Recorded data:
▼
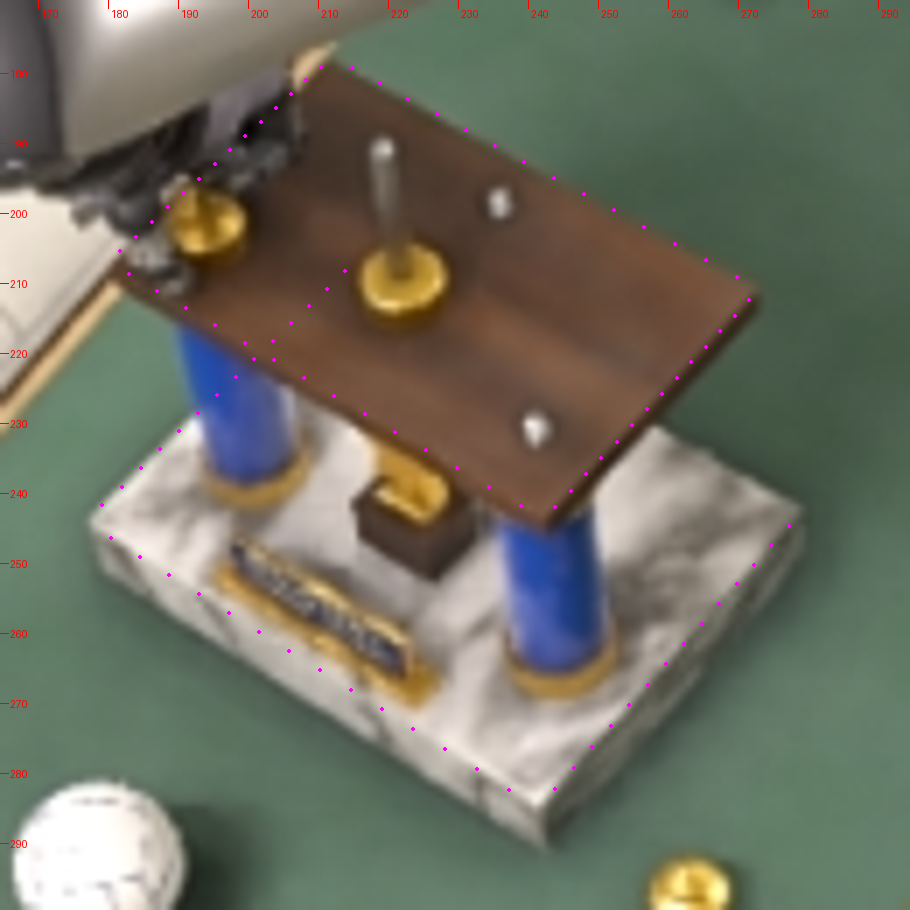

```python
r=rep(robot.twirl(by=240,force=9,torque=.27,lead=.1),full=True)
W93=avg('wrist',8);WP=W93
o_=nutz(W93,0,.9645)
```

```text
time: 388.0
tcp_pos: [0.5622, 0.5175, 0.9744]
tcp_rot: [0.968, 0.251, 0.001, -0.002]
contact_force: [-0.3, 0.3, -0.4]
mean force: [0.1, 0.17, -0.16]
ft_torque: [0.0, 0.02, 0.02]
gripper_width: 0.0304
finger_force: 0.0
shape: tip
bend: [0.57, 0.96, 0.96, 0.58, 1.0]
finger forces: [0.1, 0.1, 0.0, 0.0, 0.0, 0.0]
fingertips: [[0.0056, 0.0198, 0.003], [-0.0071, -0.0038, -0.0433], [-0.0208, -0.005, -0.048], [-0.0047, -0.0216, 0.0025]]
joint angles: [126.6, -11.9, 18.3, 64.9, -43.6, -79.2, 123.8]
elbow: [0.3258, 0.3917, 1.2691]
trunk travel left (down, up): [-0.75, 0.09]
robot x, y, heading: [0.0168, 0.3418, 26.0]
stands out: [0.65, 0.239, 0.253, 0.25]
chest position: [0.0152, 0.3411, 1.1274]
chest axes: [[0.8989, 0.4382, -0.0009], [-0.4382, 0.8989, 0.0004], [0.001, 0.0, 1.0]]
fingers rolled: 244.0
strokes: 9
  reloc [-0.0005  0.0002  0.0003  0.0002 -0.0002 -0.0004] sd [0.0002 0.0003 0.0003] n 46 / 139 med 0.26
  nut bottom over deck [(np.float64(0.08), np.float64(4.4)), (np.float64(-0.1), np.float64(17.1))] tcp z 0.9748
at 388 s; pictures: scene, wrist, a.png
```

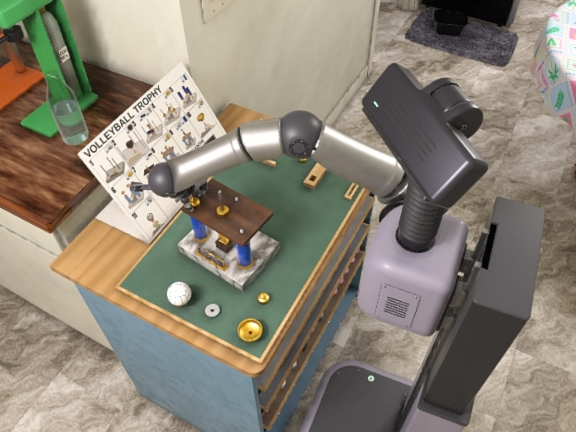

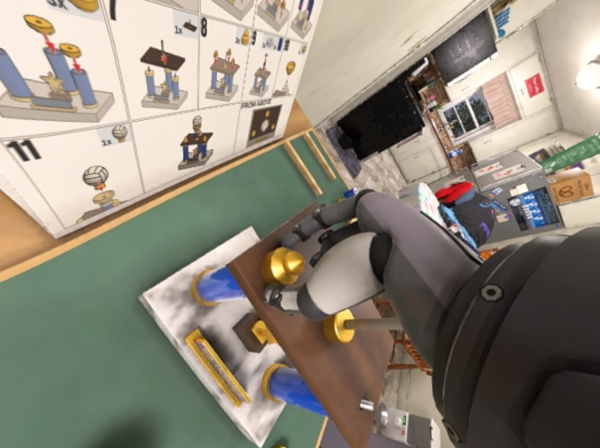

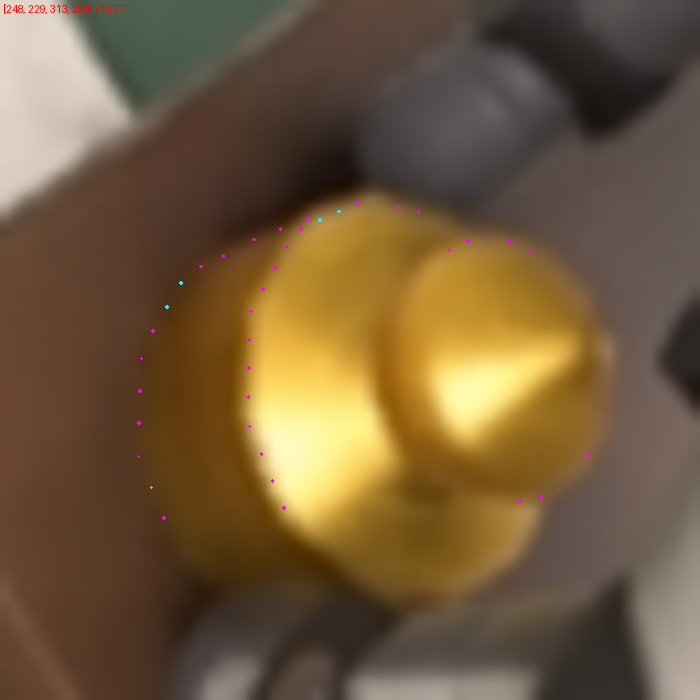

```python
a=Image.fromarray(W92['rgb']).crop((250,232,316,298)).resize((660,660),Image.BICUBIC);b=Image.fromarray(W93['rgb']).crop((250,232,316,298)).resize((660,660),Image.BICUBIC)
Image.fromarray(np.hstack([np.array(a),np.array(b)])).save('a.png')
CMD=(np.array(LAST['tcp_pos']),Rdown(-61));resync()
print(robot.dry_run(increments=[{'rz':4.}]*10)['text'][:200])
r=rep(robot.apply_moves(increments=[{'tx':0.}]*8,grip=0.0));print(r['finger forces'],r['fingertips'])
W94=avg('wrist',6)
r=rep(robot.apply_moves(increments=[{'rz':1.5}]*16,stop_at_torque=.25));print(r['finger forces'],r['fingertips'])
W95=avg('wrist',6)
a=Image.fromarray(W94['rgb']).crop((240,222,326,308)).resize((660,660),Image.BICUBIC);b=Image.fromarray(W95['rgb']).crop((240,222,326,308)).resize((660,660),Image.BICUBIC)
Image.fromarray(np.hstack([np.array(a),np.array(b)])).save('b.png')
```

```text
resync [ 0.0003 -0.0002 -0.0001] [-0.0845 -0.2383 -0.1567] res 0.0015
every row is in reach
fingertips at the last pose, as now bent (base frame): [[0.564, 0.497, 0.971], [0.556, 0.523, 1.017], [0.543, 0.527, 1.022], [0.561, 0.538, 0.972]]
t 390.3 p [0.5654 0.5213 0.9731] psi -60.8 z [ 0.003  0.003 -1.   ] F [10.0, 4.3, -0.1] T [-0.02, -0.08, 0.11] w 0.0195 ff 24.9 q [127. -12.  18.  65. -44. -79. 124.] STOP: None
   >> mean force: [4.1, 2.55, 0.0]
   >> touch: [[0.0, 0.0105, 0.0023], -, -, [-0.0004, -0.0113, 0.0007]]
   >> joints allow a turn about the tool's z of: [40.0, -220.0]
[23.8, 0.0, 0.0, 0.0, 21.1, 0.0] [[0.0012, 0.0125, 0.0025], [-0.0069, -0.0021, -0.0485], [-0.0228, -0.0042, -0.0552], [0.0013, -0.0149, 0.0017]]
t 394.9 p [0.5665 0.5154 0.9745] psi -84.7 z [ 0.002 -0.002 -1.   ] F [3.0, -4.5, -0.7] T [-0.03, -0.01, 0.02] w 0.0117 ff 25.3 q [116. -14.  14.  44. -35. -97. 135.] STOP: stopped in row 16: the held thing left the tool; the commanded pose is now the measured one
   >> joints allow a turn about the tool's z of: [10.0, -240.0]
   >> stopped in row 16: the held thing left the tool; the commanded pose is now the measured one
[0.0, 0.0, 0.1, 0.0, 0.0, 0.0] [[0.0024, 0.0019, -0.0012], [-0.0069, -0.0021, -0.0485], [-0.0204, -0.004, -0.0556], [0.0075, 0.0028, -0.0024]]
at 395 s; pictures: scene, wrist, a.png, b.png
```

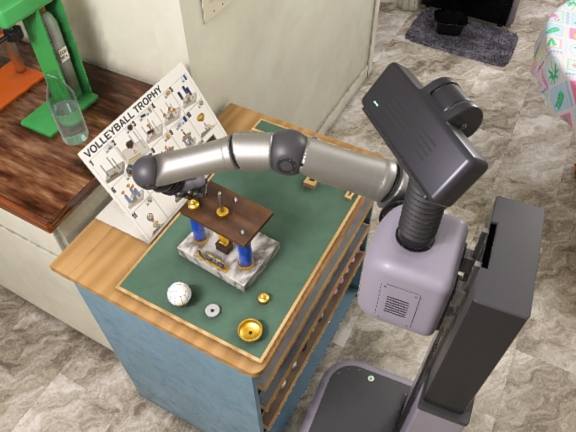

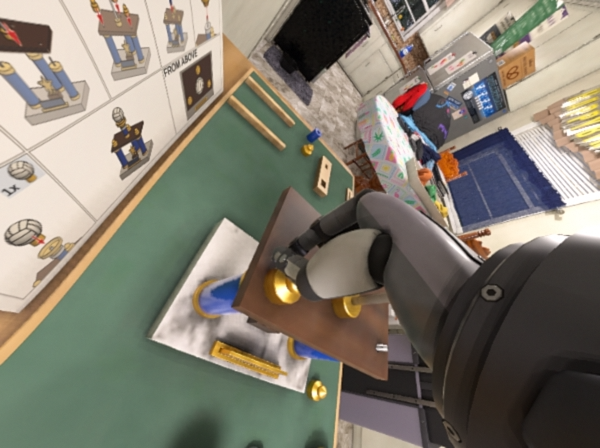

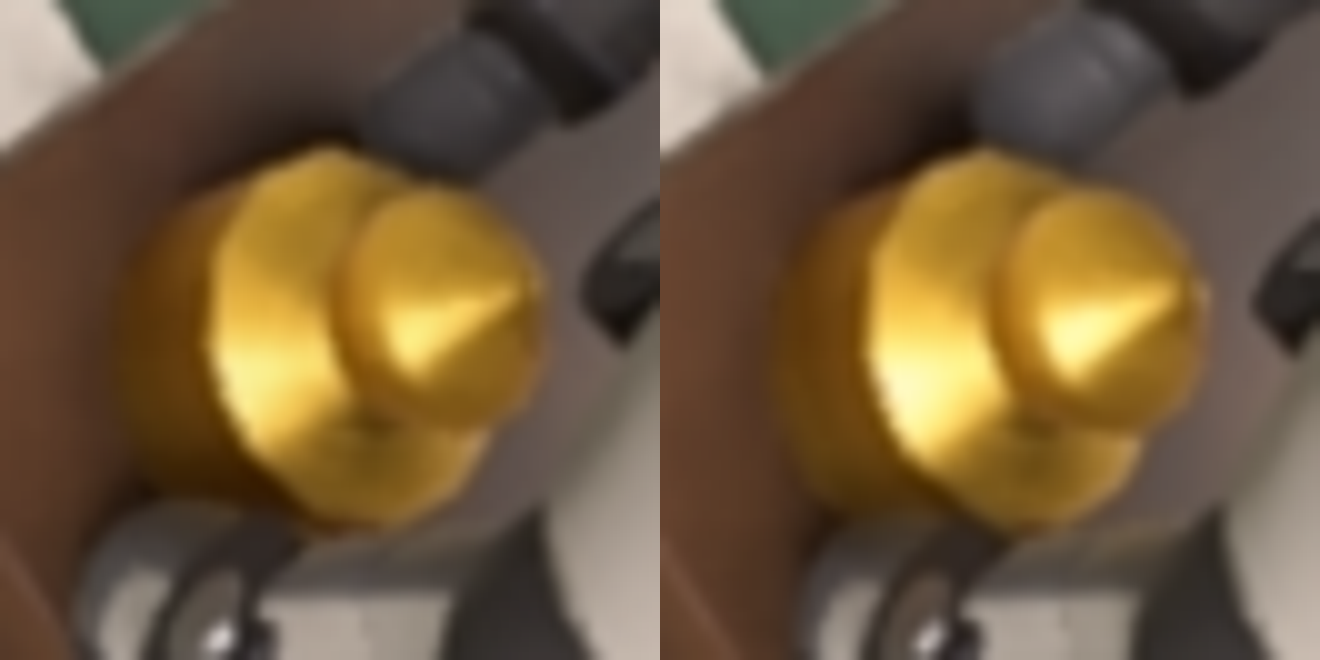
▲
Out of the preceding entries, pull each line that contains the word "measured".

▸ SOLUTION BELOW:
t 394.9 p [0.5665 0.5154 0.9745] psi -84.7 z [ 0.002 -0.002 -1.   ] F [3.0, -4.5, -0.7] T [-0.03, -0.01, 0.02] w 0.0117 ff 25.3 q [116. -14.  14.  44. -35. -97. 135.] STOP: stopped in row 16: the held thing left the tool; the commanded pose is now the measured one
   >> stopped in row 16: the held thing left the tool; the commanded pose is now the measured one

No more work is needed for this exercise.